Isoline retrieval is also useful for retrieving a continuum variable
and constitutes a general, nonlinear inverse method.
It has the advantage over both a neural network, as well as iterative
methods such as optimal estimation that invert the forward model
directly, in that there is no possibility of getting stuck in a
local minimum.

There are a number of methods of reconstituting the continuum variable
from the discretized one. Once a sufficient number of contours
have been retrieved, it is straightforward to interpolate between
them.
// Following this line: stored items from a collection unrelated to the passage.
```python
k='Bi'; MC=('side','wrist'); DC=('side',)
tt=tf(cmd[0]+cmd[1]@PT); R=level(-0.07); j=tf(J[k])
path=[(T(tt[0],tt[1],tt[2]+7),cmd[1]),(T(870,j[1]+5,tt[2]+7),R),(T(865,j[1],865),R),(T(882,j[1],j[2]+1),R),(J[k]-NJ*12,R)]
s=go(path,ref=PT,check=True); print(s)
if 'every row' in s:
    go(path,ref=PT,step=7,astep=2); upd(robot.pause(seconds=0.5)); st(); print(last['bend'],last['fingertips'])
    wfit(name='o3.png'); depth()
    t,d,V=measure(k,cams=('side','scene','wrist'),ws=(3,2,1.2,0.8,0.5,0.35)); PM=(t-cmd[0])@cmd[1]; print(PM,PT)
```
Conditional probabilities make a good proxy for
the continuum value.

Consider the transformation from a continuum to a discrete variable:

$P(1 | \vec{y}) = \int_{-\infty}^{q_0} P(q | \vec{y}) \, dq$

$P(2 | \vec{y}) = \int^{\infty}_{q_0} P(q | \vec{y}) \, dq$

Suppose that $P(q | \vec y)$ is given by a Gaussian:

$$P(q | \vec y) = \frac{1}{\sqrt{2 \pi} \sigma_q}
	\exp \left \lbrace - \frac{\left [q - \bar q (\vec y)\right ]^2}{2 \sigma_q} \right \rbrace$$

where $\bar q$ is the expectation value and $\sigma_q$
is the standard deviation, then the conditional probability is related to the
continuum variable, q, by the error function:

$R=P(2 | \vec{y})-P(1 | \vec{y}) = \mathrm{erf} \left [ \frac{q_0 - \bar q (\vec y)}{\sqrt 2 \sigma_q} \right ]$

The figure shows conditional probability versus specific humidity for the example
retrieval discussed above.

===As a robust estimator===

The location of q_{0} is found by setting the conditional probabilities
of the two classes to be equal:

 $$\int_{-\infty}^{q_0} P(q | \vec{y}) \, dq =
\int^\infty_{q_0} P(q | \vec{y}) \, dq$$

In other words, equal amounts of the "zeroeth order moment" lie on either side
of q_{0}. This type of formulation is characteristic of a robust estimator.